I did make it on Tuesday instead. It was a good workout and I was able to continue to increase the number of reps on some exercises I have been doing. For the first time since hurting my hip I also added squats back into the mix; just a few, performed very carefully. As of Wednesday morning, no significant issues from the squats. In fact, on Wednesday I started walking again. I’m taking it easy, between a mile and half a mile for now.
Worked out again on Thursday and I was able to increase reps on a number of exercises and added another (very short) set of squats to the routine. Walked again today and there was very little pain or discomfort. For the first time this year I feel like I am on the mend physically and making some progress!
I didn’t make it to the gym Saturday but I spent the day trimming trees and hauling the branches and other trash to the dump. I do believe I had a tougher workout doing this than a trip to the gym. At least it feels like it.
I saw the doctor about my hip and shoulder on Monday. X-Rays showed no problems with the bone. He offered a cortisone shot and I was happy to take it. I can walk without pain now and maybe my mom won’t outrun me in the parking lot again. He did say to take it very easy. The shot helps with the pain but overdoing it will just make the injury worse.
Instead of hitting the gym on Monday evening I attended a carbine class and although it wasn’t particularly difficult training it was still a bit of a work out doing weapon manipulations drills for two hours.
Made it to the Gym on Tuesday and it went well.
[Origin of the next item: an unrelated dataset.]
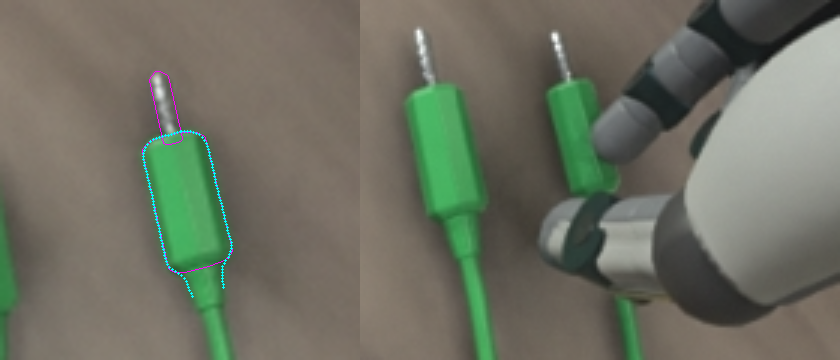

I’m still skipping the leg exercises so the hip can rest and heal. I was hurting a little the next day because I wasn’t thinking about it and tried a lower ab exercise that initially felt fine but on the second set I realized was using the hip quite a bit. The pain was gone by Wednesday.
Thursday at the gym went well also. Again I was able to increase the reps on several exercises. I went for a short walk with two of my grandsons and my hip was giving me problems within a very short distance.
No third gym day this week. I have another small unit tactical training. That will probably be more of a workout than the gym time.
I hurt my hip a few weeks ago and it has been bothering me ever since. The training I did last weekend aggravated the injury and I could barely walk for a bit. So, I have had to drop walking and leg exercises from my routine until it heals up.
Overall, not a bad week but not a good one either.